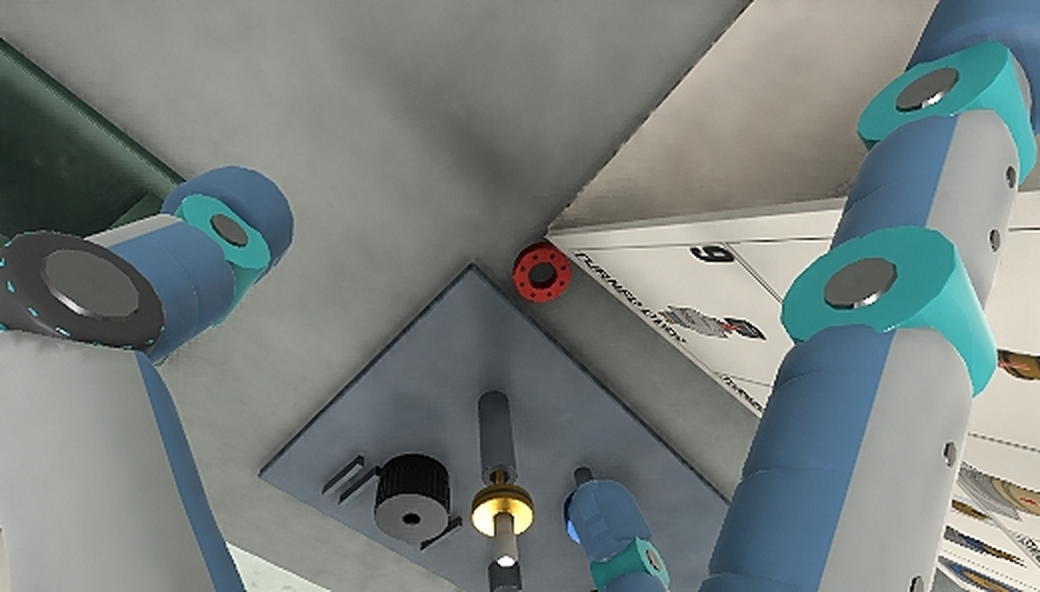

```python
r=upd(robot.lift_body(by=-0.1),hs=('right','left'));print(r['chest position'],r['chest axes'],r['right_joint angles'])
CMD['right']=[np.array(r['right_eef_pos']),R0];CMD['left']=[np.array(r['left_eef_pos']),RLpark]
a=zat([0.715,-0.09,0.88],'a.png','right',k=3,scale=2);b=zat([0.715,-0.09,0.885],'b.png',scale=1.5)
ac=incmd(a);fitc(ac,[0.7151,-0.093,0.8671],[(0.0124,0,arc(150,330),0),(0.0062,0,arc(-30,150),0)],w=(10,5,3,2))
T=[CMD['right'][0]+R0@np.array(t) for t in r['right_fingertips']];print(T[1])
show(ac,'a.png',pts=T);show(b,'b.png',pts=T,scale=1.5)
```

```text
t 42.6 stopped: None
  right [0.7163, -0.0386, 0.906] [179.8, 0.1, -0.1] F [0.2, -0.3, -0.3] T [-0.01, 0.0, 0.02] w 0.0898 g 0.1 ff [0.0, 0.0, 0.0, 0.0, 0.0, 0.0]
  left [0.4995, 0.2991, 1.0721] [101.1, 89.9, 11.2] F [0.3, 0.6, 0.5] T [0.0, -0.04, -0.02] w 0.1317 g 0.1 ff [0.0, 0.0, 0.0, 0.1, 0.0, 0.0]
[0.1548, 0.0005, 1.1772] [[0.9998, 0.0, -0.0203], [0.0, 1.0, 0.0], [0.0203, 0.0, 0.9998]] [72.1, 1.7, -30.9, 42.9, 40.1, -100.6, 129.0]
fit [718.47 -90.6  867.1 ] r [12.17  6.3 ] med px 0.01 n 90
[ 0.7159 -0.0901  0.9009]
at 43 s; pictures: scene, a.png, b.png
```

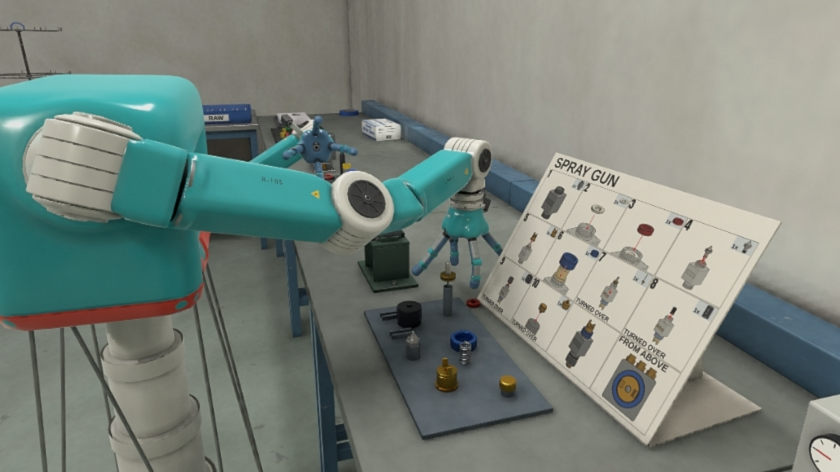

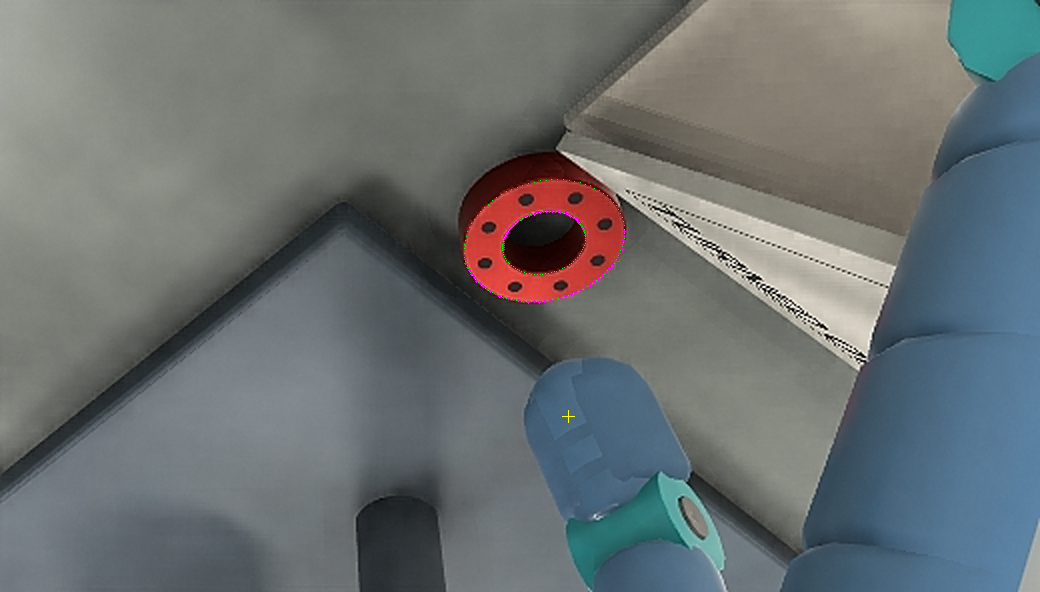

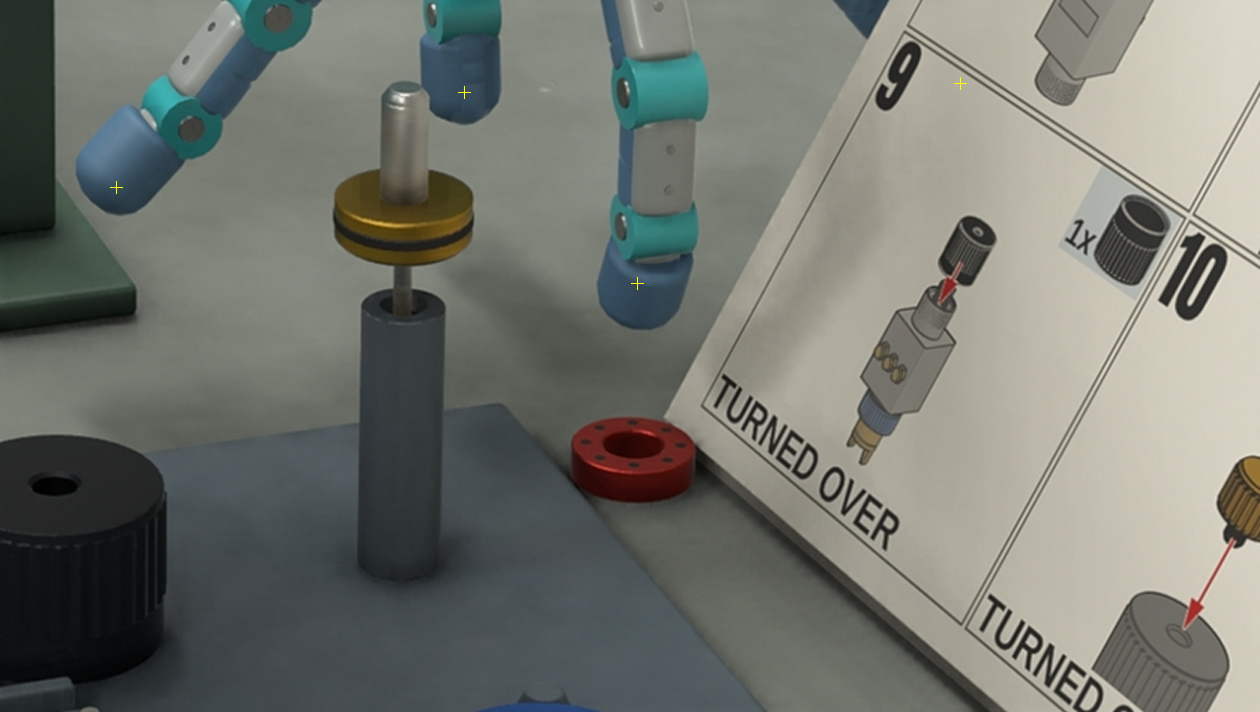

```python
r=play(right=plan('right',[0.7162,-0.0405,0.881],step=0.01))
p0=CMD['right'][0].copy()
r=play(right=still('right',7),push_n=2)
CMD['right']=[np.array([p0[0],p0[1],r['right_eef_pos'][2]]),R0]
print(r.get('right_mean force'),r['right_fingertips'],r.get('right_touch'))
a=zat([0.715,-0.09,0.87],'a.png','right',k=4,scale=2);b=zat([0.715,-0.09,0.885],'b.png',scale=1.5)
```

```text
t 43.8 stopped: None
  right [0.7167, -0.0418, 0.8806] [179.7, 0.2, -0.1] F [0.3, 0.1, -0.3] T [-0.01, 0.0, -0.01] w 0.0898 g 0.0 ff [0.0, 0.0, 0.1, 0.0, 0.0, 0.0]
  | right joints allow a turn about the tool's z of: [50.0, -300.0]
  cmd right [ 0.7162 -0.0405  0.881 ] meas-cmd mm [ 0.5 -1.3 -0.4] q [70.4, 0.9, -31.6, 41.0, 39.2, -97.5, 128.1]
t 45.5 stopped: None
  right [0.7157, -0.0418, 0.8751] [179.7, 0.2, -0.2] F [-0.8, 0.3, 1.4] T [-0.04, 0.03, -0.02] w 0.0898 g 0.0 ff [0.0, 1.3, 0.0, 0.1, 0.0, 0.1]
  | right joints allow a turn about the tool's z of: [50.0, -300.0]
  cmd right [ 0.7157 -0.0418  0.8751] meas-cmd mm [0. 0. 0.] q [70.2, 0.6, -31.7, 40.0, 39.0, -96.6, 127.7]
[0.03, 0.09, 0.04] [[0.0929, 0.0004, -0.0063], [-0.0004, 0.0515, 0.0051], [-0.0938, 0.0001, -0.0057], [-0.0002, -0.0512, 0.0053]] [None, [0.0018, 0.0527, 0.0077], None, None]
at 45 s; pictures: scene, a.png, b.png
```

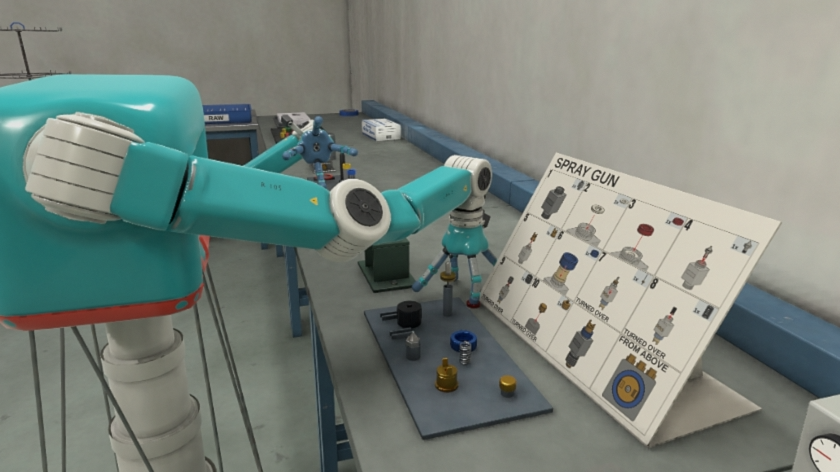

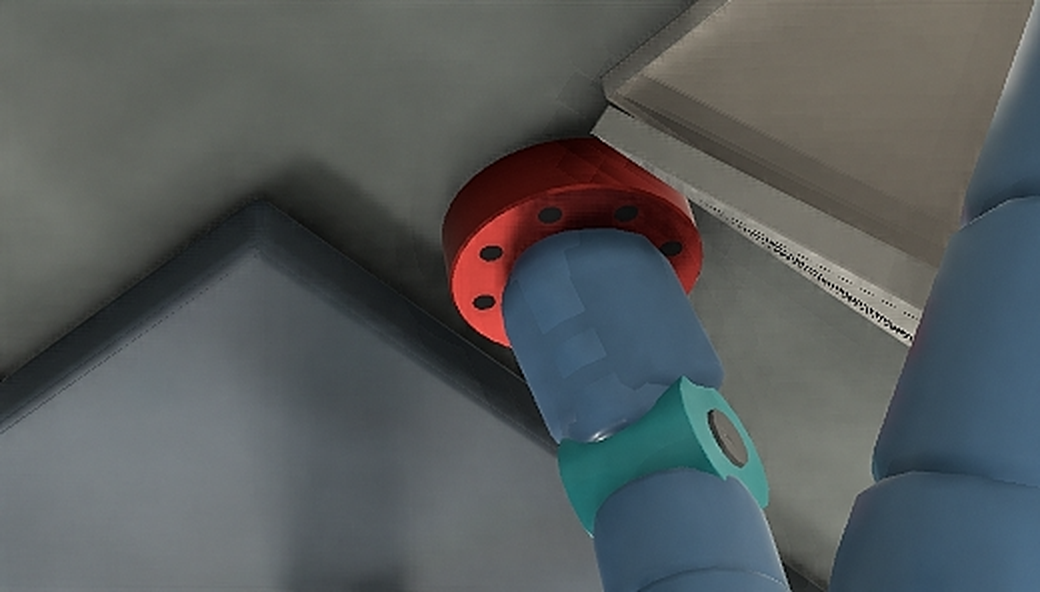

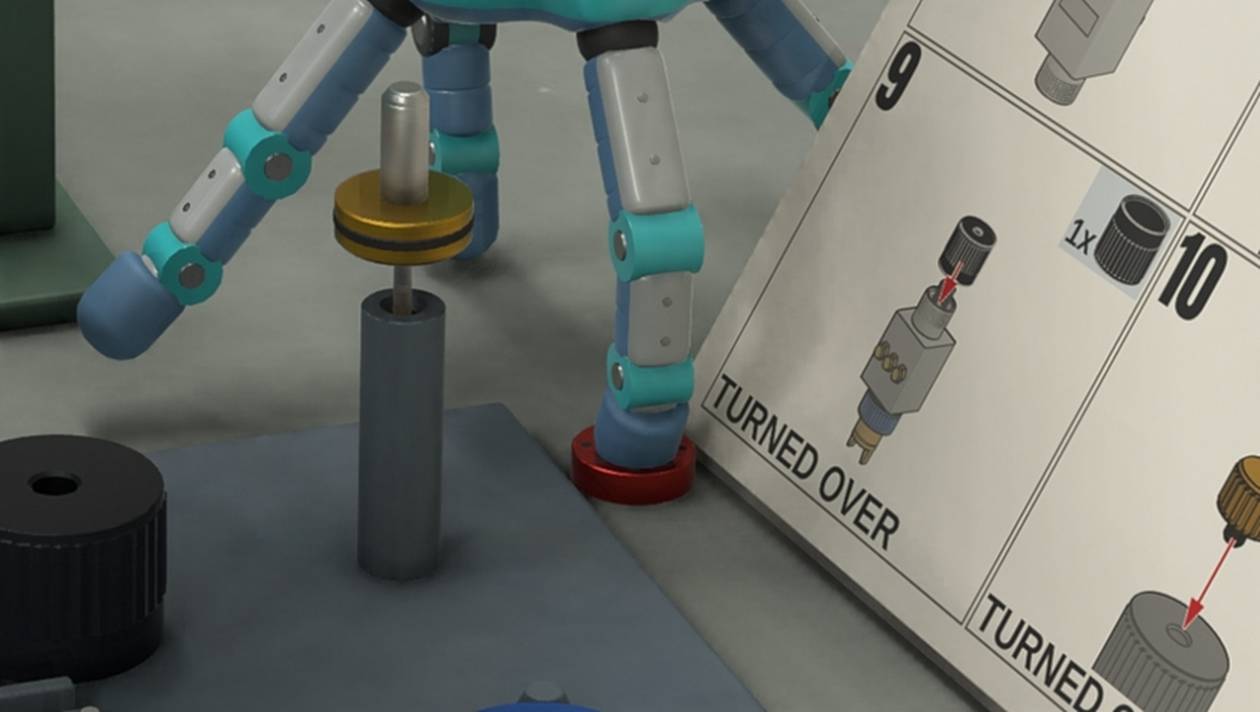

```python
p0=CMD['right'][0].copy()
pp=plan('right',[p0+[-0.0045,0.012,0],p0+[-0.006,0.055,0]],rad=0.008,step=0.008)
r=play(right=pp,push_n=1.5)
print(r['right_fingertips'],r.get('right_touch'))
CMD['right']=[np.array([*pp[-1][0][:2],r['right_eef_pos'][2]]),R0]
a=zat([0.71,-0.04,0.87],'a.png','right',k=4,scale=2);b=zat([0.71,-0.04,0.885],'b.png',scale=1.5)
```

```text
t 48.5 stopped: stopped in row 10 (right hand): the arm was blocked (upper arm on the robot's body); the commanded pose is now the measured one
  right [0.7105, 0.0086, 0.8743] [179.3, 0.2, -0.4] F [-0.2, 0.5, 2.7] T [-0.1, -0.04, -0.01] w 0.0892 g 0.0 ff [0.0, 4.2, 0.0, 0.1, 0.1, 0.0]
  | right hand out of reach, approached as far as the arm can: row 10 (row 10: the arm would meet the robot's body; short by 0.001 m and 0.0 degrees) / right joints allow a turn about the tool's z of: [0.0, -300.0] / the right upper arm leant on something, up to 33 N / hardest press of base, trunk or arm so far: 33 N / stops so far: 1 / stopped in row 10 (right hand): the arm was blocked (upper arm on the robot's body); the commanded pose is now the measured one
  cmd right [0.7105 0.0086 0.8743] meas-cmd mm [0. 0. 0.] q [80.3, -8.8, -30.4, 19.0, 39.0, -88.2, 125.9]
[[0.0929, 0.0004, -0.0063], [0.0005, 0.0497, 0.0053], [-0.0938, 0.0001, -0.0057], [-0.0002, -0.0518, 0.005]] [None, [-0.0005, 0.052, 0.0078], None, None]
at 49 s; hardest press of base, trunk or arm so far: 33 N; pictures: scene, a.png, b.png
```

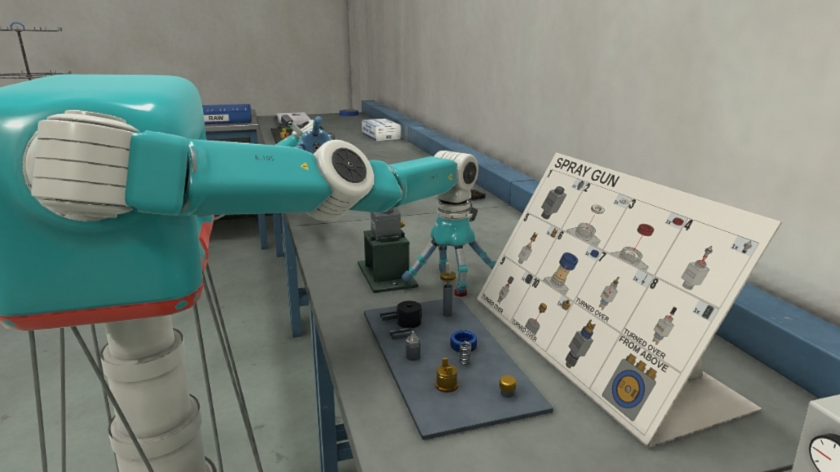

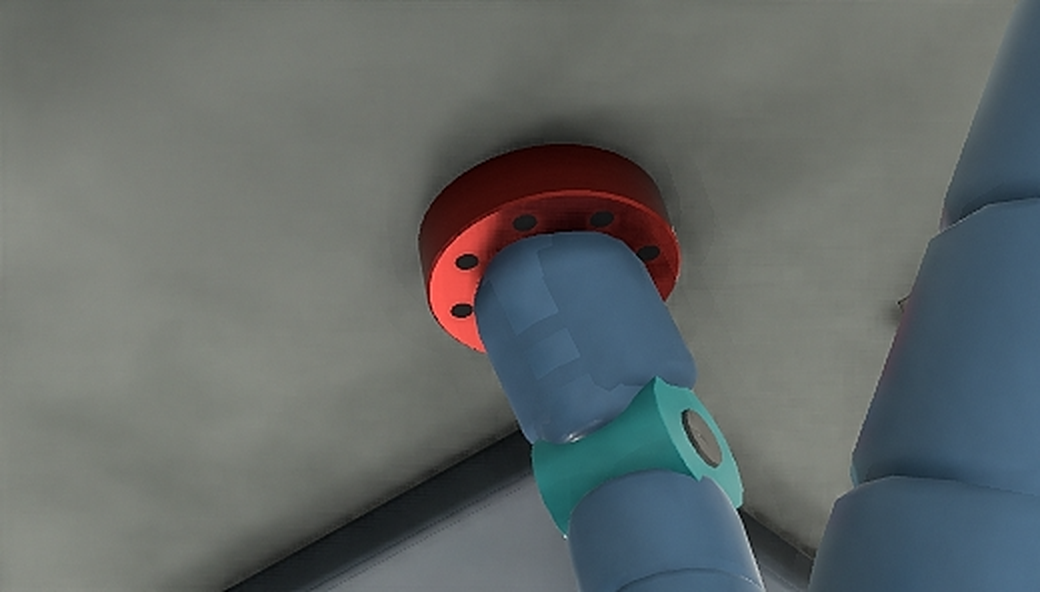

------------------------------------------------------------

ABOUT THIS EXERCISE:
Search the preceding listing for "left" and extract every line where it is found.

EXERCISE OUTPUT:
r=upd(robot.lift_body(by=-0.1),hs=('right','left'));print(r['chest position'],r['chest axes'],r['right_joint angles'])
CMD['right']=[np.array(r['right_eef_pos']),R0];CMD['left']=[np.array(r['left_eef_pos']),RLpark]
  left [0.4995, 0.2991, 1.0721] [101.1, 89.9, 11.2] F [0.3, 0.6, 0.5] T [0.0, -0.04, -0.02] w 0.1317 g 0.1 ff [0.0, 0.0, 0.0, 0.1, 0.0, 0.0]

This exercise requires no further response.